Vladímir Putin lo nombró ministro de Exteriores en 2004, de manera que, como quien no quiere la cosa, va camino de igualar en el cargo el récord del patriarca de la diplomacia soviética, Andréi Gromiko, quien se mantuvo en el puesto durante casi 30 años entre 1957 y 1985. Este último, por cierto, pasó a la posteridad como Míster Niet (el Señor No), remoquete que le ha heredado Lavrov por el uso persistente que hizo del derecho de veto durante sus años como embajador ruso ante el Consejo de Seguridad de Naciones Unidas (1995-2004).

Es un diplomático de la vieja escuela soviética, un tipo correoso, pero en absoluto un espécimen gris de la nomenklatura; más bien al contrario. Trajes italianos, whisky escocés y los mejores habanos.
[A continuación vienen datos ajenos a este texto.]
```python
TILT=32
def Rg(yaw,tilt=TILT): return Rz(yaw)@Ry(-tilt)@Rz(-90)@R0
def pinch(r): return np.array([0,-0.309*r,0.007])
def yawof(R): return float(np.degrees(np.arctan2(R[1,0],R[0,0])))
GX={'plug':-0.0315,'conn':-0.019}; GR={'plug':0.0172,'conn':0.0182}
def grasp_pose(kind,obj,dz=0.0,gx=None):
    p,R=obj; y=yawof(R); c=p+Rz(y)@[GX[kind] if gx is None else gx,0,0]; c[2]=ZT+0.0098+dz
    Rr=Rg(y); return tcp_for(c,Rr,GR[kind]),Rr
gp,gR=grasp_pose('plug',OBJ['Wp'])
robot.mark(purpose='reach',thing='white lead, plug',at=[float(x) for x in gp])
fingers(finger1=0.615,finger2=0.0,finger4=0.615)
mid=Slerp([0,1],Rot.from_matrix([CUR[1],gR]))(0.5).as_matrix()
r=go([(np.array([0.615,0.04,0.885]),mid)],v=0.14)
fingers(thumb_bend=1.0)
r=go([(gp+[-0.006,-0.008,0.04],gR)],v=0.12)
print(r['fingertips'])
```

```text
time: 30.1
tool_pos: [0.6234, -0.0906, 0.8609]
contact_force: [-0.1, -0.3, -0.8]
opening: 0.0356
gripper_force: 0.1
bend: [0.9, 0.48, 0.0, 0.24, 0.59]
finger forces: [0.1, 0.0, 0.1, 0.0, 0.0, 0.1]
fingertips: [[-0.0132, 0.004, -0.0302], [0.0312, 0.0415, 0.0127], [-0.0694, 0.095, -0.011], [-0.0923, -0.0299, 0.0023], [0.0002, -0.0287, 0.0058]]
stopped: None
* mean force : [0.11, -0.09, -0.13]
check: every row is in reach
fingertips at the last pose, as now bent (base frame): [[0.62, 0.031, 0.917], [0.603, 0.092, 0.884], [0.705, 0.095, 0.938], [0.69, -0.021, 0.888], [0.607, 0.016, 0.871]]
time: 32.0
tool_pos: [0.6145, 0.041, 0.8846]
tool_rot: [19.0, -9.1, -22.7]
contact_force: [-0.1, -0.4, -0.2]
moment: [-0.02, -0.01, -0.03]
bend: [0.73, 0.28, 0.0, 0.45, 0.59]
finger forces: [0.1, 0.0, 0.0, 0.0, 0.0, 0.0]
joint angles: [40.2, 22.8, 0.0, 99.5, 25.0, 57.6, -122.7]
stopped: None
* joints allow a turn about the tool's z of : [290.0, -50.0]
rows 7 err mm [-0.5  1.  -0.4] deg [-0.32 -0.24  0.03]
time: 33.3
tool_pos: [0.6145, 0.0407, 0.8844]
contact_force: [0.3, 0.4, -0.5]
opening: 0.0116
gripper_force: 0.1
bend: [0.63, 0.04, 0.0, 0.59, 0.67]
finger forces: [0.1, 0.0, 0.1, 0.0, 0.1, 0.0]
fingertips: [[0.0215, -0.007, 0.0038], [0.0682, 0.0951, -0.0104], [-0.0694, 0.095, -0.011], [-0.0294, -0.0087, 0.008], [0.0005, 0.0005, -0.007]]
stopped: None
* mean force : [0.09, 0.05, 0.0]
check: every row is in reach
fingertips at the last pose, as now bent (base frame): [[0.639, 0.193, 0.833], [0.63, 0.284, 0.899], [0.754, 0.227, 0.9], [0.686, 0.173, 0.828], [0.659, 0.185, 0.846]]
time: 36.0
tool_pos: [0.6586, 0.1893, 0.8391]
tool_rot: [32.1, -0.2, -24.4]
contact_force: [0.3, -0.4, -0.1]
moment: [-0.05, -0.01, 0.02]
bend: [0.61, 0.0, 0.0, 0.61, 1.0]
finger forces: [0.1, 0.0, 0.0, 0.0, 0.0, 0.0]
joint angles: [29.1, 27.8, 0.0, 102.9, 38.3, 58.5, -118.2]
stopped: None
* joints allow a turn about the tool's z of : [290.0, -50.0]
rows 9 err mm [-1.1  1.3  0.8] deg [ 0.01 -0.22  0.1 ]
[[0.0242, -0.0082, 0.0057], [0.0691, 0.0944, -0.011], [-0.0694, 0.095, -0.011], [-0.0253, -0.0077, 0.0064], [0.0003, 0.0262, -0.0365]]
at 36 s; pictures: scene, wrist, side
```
Habla con fluidez inglés, francés y cingalés, que perfeccionó al comienzo de su carrera diplomática, en tiempos de Brézhnev, en Sri Lanka, donde la Unión Soviética se entregó alegremente a la producción de caucho natural.

Para perseverar en la plaza no hay divisa más infalible que la sumisión absoluta al líder del Kremlin. La invasión de Ucrania lo habrá pillado en albornoz, con el paso cambiado, pero Lavrov lleva un par de décadas traduciendo las ambiciones y obsesiones geopolíticas de su jefe; esto es, recuperar en lo que se pueda, tras la humillación e indignidades de los años 90, el viejo espacio soviético, inspirándose también en la tradición imperial zarista. Durante estos años se ha labrado fama de negociador duro, poco amigo de florituras verbales, mordaz, astuto, de mente aguda, con un memorión como el de Funes, que emplea su corporeidad y altura (188 centímetros) para construirse un aura de respeto intimidante alrededor. De diplomático admirado se ha convertido en un paria de la arena internacional, solo, fané y descangallado. A veces es lo que sucede cuando vendes tu alma al diablo.